いっときは50歳を過ぎたら信仰に生きようと思ったこともあったのですが、子どもたちもまだ家にいるため、なかなかそういうわけにはいきません。
連れ合いとも宗教が異なることもあり、またビジネス上の都合もあり自称無宗教であり続けています。
でも瀬戸内寂聴さんのようにいつかは自分自身を求め探す作業に身をいれてみたいな、と思ったりもします。
それにしてもこのごろ思うのは、人の幸福、不幸はずばり言って「心の持ち方」なのかなあ、ということです。

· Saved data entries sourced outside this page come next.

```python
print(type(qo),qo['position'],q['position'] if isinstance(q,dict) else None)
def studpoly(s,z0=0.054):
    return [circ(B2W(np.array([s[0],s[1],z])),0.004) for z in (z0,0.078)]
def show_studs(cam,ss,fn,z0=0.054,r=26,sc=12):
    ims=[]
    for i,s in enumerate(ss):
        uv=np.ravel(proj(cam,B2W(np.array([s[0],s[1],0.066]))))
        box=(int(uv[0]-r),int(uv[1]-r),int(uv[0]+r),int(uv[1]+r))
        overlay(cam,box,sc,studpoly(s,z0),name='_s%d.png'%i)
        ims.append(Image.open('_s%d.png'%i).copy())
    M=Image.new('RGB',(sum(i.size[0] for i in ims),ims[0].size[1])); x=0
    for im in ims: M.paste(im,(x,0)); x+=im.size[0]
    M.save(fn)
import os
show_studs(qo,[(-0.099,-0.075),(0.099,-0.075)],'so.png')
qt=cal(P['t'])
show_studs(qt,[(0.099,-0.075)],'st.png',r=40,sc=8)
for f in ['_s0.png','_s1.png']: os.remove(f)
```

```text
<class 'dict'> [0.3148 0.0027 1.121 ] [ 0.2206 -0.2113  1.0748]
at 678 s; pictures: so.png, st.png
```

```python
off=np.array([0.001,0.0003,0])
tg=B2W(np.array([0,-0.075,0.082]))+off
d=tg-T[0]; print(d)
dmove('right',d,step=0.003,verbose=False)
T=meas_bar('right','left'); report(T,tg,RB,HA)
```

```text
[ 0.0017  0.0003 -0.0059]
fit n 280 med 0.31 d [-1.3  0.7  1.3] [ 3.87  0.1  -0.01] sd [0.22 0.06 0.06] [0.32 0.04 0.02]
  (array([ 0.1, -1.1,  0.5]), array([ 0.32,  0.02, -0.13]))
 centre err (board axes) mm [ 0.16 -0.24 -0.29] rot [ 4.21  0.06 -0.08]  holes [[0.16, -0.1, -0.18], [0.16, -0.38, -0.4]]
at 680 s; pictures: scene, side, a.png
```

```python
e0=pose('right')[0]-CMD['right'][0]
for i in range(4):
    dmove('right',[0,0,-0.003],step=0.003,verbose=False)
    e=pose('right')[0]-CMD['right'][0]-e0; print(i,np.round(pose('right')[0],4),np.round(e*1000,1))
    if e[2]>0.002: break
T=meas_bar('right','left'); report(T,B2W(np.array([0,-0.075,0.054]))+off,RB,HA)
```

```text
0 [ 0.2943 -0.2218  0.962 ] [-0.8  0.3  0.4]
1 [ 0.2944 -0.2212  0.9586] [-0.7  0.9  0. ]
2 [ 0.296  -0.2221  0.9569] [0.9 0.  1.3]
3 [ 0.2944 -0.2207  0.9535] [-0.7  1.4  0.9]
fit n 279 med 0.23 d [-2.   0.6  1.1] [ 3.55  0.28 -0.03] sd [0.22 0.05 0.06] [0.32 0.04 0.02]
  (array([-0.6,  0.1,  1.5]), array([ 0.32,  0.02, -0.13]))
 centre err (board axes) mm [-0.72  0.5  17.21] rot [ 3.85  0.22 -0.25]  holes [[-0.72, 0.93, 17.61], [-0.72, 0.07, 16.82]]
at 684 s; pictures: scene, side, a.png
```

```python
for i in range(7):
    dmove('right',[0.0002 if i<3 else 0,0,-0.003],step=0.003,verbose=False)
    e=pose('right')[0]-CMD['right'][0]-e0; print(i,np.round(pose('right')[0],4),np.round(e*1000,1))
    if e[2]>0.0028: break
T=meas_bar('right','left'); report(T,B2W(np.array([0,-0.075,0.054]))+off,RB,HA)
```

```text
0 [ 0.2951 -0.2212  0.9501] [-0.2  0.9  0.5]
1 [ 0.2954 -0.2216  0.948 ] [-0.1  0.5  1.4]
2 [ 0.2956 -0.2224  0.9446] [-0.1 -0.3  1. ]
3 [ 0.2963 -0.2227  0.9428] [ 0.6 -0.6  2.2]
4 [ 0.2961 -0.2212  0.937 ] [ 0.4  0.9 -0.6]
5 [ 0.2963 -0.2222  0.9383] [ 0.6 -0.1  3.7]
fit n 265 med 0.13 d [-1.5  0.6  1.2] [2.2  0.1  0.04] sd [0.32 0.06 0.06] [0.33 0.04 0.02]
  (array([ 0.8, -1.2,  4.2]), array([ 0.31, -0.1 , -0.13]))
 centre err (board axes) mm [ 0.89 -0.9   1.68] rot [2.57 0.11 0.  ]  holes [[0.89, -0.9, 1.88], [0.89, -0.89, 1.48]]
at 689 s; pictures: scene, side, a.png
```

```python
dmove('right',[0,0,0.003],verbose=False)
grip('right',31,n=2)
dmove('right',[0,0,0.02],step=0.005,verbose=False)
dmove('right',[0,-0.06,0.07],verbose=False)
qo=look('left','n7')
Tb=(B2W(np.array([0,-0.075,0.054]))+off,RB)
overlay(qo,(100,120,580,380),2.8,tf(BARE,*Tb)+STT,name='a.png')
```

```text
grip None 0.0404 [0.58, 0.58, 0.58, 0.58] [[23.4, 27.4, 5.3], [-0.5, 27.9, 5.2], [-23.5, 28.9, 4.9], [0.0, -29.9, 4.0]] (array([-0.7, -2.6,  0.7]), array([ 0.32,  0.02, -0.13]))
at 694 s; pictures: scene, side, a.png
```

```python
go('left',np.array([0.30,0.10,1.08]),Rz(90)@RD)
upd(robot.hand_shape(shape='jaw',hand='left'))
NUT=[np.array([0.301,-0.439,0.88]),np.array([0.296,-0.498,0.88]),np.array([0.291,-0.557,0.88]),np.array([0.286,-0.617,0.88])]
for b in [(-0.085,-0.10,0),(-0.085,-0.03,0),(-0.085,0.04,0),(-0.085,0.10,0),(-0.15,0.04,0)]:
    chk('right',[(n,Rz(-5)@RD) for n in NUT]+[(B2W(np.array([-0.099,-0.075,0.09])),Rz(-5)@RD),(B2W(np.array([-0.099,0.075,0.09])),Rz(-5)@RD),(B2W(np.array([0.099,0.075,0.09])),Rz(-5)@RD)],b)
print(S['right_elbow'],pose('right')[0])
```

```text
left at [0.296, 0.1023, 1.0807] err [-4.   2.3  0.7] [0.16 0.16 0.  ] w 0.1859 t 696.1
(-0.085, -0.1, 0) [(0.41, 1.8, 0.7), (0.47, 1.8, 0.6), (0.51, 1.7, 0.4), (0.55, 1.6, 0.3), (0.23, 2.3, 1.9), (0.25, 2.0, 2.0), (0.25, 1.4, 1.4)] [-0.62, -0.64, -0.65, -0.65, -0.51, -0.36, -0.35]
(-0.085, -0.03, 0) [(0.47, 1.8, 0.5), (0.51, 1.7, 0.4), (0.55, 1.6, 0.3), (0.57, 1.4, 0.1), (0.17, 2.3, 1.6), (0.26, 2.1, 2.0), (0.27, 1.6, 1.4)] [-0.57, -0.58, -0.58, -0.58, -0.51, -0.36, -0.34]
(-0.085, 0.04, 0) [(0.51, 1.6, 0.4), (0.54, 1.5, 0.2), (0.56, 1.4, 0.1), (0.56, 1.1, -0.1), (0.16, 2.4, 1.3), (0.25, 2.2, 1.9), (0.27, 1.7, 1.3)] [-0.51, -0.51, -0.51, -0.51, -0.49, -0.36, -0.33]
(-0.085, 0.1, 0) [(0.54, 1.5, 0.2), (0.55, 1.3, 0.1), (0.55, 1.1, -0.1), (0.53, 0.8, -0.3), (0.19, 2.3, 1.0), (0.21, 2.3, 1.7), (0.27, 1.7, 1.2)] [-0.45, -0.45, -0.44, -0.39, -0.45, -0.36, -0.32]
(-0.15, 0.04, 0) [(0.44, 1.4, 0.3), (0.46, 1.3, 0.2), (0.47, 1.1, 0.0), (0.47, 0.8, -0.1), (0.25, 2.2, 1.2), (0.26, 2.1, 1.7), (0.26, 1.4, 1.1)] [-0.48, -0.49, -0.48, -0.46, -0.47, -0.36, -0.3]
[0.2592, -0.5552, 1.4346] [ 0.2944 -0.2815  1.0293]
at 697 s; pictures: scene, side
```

わたしたちが「不幸」と呼んでいることに襲われた人は少なからずいます。子どもや親や配偶者の死、ケガ、リストラ、レイオフ、倒産、借金、など不幸はさまざまな顔をして人を訪れるものだと思います。
けれどもそれをどうやって受け入れ、それと向き合っていくのかはその人の内面の問題だと思うのです。
どんな状況にあっても動揺しない生き方ができたら…。
イギリスで見た古い聖堂の鐘の音を思い出します。スコットランドの女王メアリ・スチュアートに死刑を宣告したエリザベス1世。自らの従姉妹を抹殺することには彼女自身ずいぶんためらったそうです。
さまざまな決断と苦悶。それを冷ややかに下していけたら…。
いや、人生の海はやはり波風に満ちていて、ふつうの人はそれを精一杯泳ぎきることしかできないのでしょうか?
そんなことを思いながら「食欲がないの」と青白い顔で就職したばかりの新しい職場に出ていく娘を見送ります。彼女も今一番疲労がたまるつらい時です。
おそらく今がこの世で一番つらい、と思っているのでしょう。
苦しみながらも喜び、精一杯生きて行く一生。
母が以前言っていたことですが、ある人の孫が生まれたので顔を見にいったところ、その方は
「この子もこの世でさまざまな苦労をするために生まれて来ました」
としみじみとおっしゃったそうです。
その方は常識的にはそれほど苦労の多い人生を歩んではいないと思われるそうですが、人にはそれぞれの重荷があるのでしょう。